Das Museum der Hispanic Society in New York beherbergt mit Werken von El Greco, Zurbarán, Velázquez und Goya die größte Sammlung spanischer Kunst außerhalb Spaniens. Während fälliger Renovierungsarbeiten nimmt das Museum Quartier in London, und im Observer nutzt Laura Cumming die Gelegenheit, Goyas Porträt der "Herzogin von Alba" von 1797 zu bewundern: "Es zeigt eine kämpferische, intelligente Frau, die in knisternde schwarze Spitze gekleidet in einer romantischen Landschaft steht. Ihre Augen blitzen, ihre Schärpe leuchtet scharlachrot, das Gelb und Gold ihres Mieders schimmert wie Flammen durch die Spitze. Die Herzogin von Alba ist ebenso schön wie hochmütig. Mit einer Hand an der Hüfte deutet sie mit der anderen auf einige Worte, die in den Sand unter ihren Füßen geschrieben sind. Solo Goya - Nur Goya. Ist es ein Liebesschwur oder eine Aufforderung, als ob der Künstler vor ihr niederknien sollte? Er stellt sich und uns auf Augenhöhe mit ihren vergoldeten Pantoffeln. Die Herzogin war seine Gönnerin und Freundin, und vielleicht noch mehr."

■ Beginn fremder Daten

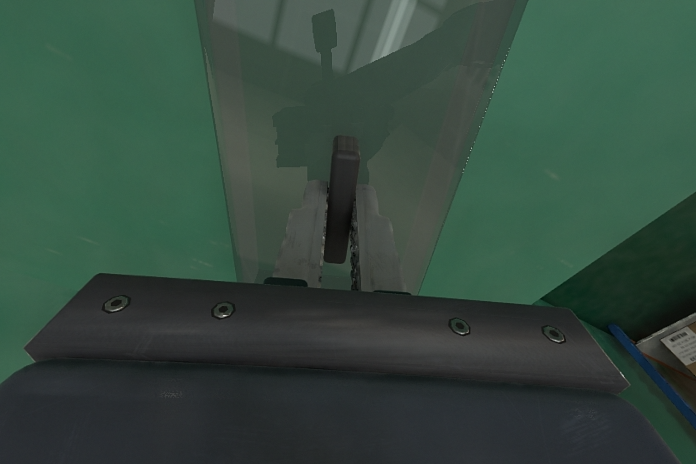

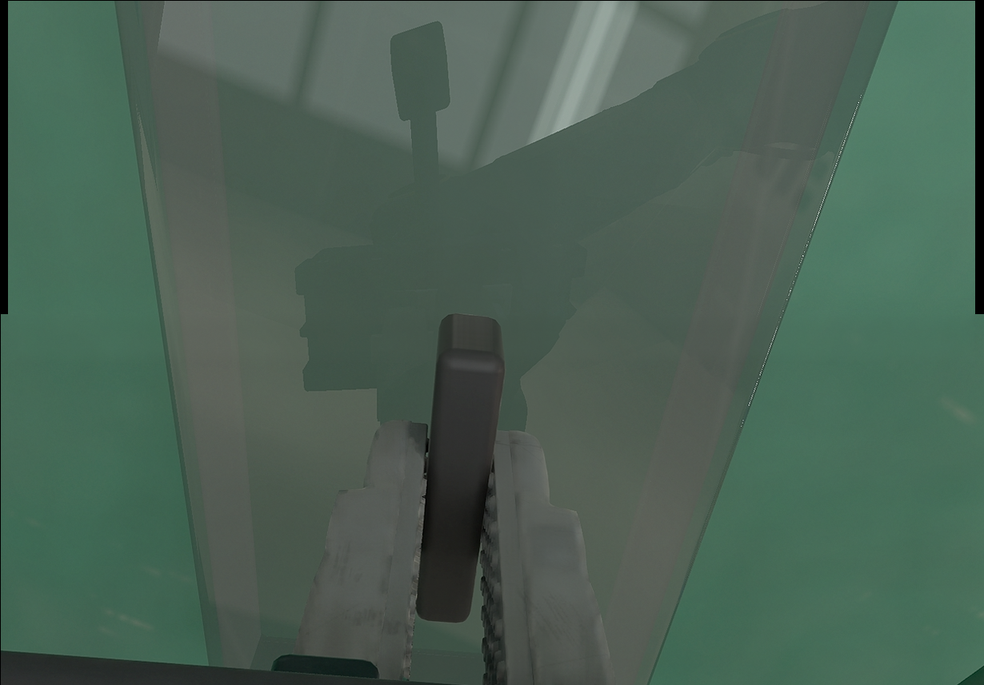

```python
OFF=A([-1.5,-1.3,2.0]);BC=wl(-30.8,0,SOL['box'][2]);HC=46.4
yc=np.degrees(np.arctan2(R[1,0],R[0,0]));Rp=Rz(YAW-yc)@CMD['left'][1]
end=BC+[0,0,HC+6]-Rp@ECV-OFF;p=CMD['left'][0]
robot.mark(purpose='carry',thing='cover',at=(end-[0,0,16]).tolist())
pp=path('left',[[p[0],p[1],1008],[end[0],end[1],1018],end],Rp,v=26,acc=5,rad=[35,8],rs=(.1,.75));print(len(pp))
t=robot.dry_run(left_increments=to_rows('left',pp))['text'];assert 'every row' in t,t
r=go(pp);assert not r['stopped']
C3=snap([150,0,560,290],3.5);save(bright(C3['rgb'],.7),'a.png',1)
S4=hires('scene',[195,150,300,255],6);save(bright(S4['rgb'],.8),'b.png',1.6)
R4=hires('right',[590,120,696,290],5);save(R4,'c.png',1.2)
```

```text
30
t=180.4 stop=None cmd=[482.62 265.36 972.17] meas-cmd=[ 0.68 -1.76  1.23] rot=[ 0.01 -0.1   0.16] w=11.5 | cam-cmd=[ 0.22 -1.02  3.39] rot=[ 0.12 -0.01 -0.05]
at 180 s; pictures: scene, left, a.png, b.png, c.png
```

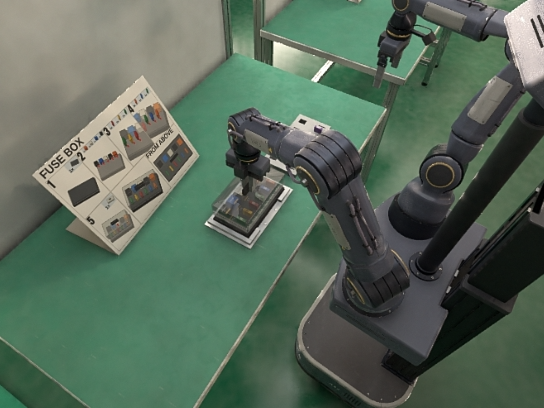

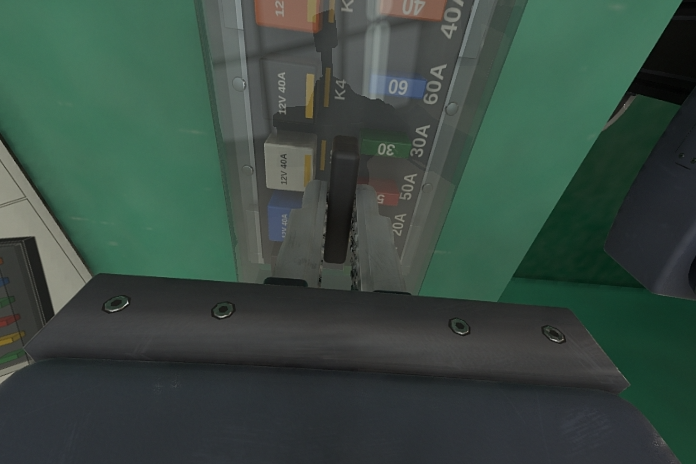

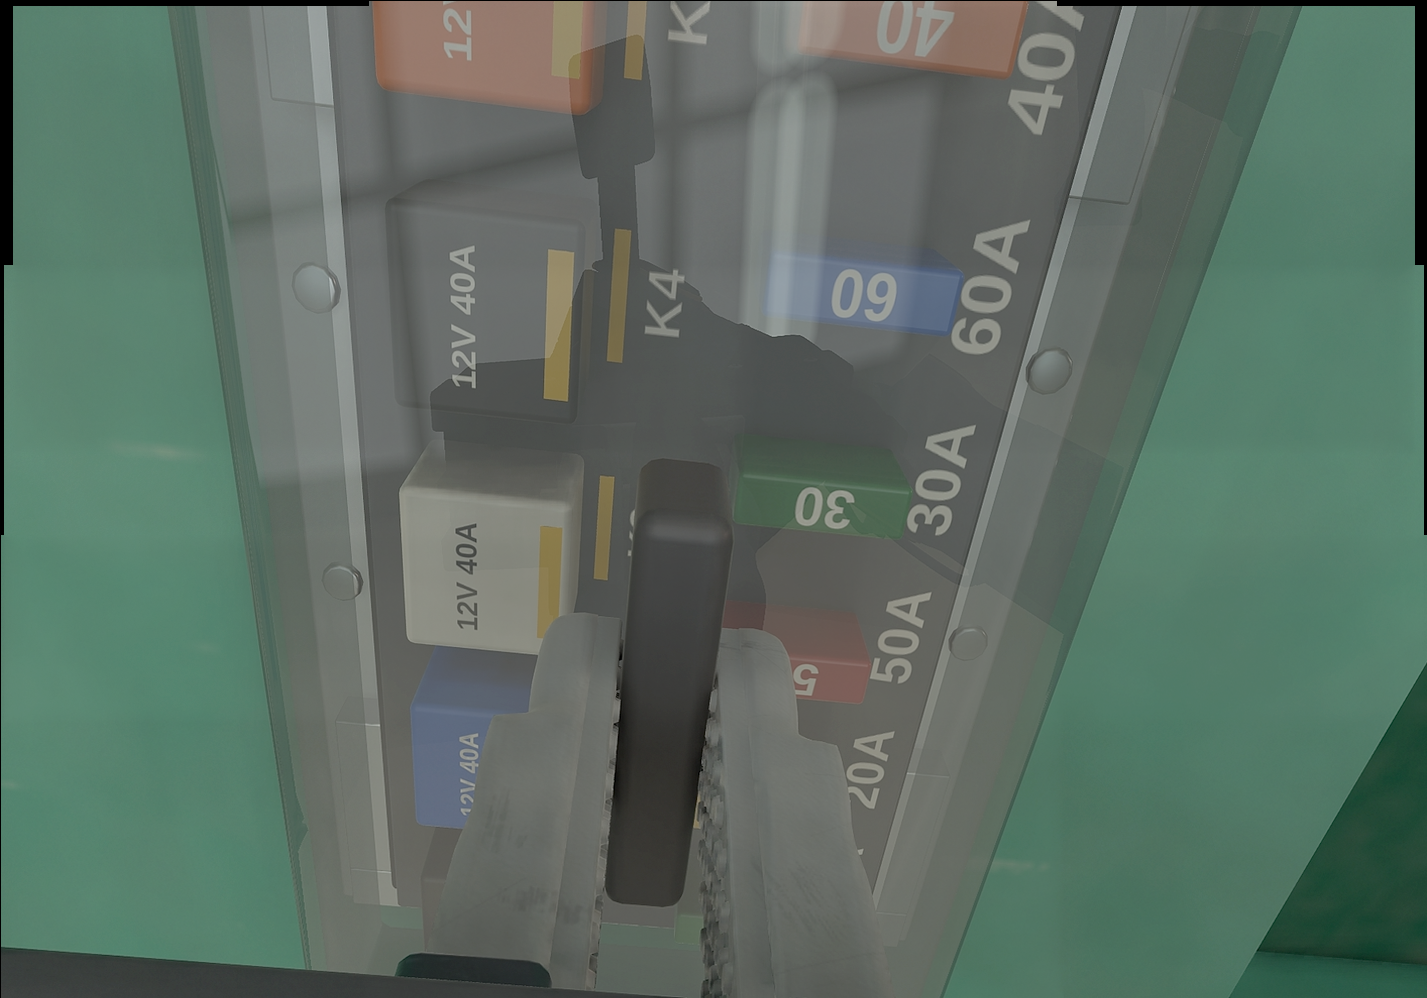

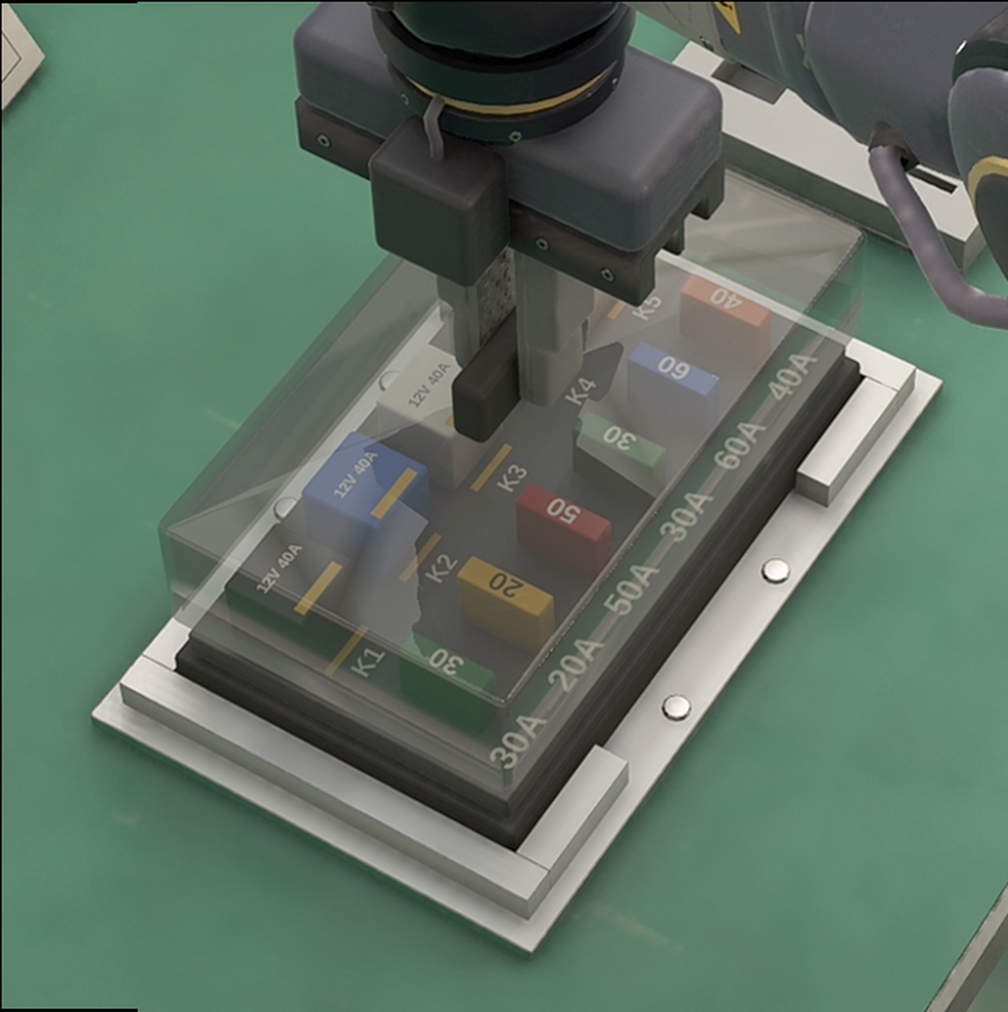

Besprochen werden eine Ausstellung mit Fernseh-Bildern des Malers Matthias Groebels im Kunstverein Düsseldorf (deren Mattscheiben-Ästhetik FAZ-Kritiker Georg Imdahl wirklich fasziniert) und eine Ausstellung des Malers Michael Bette in der Berliner Galerie Luzan (Tsp).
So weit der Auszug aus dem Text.